Восемьдесят пять самых крепких мужчин, у каждого из которых было не менее троих детей, благоговейно сняли лодку с машины, торжественно внесли в паркетный зал, где по стенам уже сидели старушки – одна к одной, как горошины в стручке: белые платочки, черные юбки и жакеты, и водрузили его на крытый алым плюшем постамент.
Первой заплакала Капитолина, за ней Эвдокия, у которой не хватало шести пальцев на руках и двух на ногах, потом Валька, потом Геновефа на пару с Данголей, а за ними и Веселая Гертруда, столетняя сумасшедшая, завсегдатай похорон, от которой никто никогда не слыхал ничего, кроме «Зайд умшлюнген, миллионен», – за ними остальные женщины – те, что в паркетном зале, и те, что в парке за клубом, и те, что на прегольской дамбе, и те, что на заречных сенокосах, и те, что в бане (пятница – женский день), и те, что в супружеских постелях, и те, что в роддоме…
Когда мужчины, сдержанно покашливая и толкаясь в широком проходе, покинули клуб, оставив покойную наедине со старухами, – в паркетный зал стремительно вошел закутанный в ветхий плащ человек – с него ручьями текла вода, словно он только что вылез из реки. Ни к кому в отдельности не обращаясь, он поинтересовался, кто из родственников покойной соблаговолит принять от него тридцать талеров – долг, который, по словам незнакомца, тяготит его вот уже скоро двести сорок лет. Ему попытались втолковать, что Буяниха умерла шестидесяти пяти лет от роду, – но незнакомец только горько усмехнулся и спросил, как, в таком случае, ему добраться до ближайшего постоялого двора. Его, конечно, отправили к Зойке-с-мясокомбината. Незнакомец удалился, оставив на полу огромную лужу воды, которую двенадцать женщин полтора часа собирали и выносили ведрами, взятыми на время у Калюкаихи, Сунгорцевых и у Славки.
И только после этого появилась наконец бабушка Почемучето с любимой книгой Буянихи. Рыдания стихли, явственнее запахло пионами, когда Капитолина раскрыла потрепанный том, обвела женщин строгим взглядом и звучным, торжественным голосом продекламировала: «Как упоителен, как роскошен летний день в Малороссии!»

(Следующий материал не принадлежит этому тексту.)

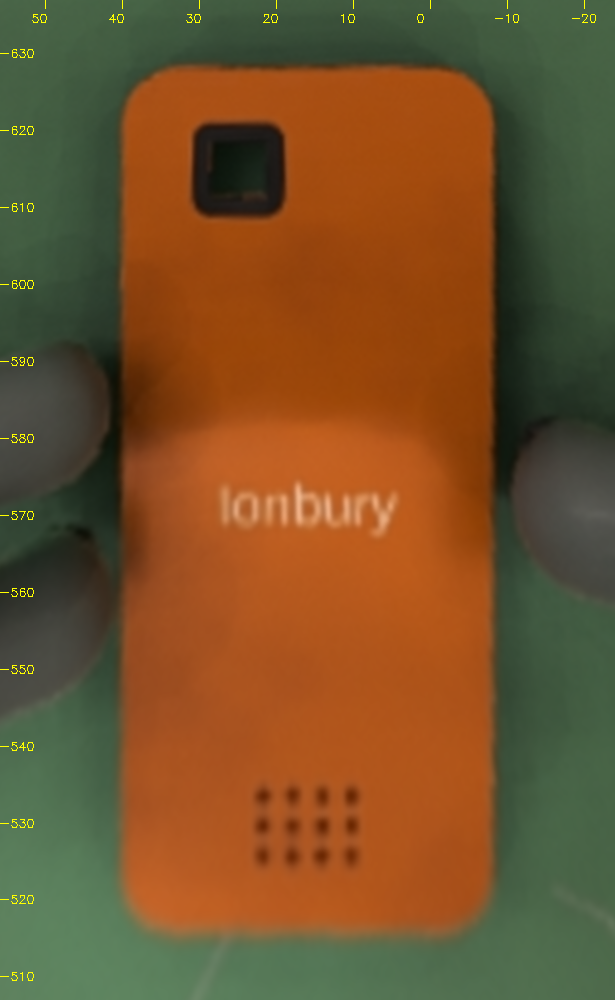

Рано утром Мороз Морозыч обнаружил, что все розы в его палисаднике этой ночью превратились в пионы, благоухающие елью и туей. Выпив сырое яйцо и стакан подсоленной воды, он отправился в клуб, где в бывшей буфетной уже собрались доктор Шеберстов, Прокурор, Капитолина, Леша Леонтьев и Веселая Гертруда – она спала, прислонившись спиной к круглой железной печке и смущая всякого входящего строгим взглядом широко открытых глаз. Как только Мороз Морозыч, аккуратно прислонив к стене свой костыль, опустился на стул, доктор Шеберстов, словно продолжая разговор (хотя до прихода библиотекаря они хранили молчание), спросил у Леонтьева:
– Значит, хоронить ее нам?
В его вопросе не было ничего от вопроса, если не считать слабого намека на специфическую интонацию, – более того, библиотекарю даже показалось, что в голосе доктора он уловил что-то вроде удовлетворения. Леша пожал плечами:
– Я дал телеграммы детям.
– Не в счет! – Доктору Шеберстову не сиделось, он вскочил и, размахивая палкой, тяжело прошелся из угла в угол. – Гости к столу! – Он взмахнул палкой, заставив всех отшатнуться. – Итак?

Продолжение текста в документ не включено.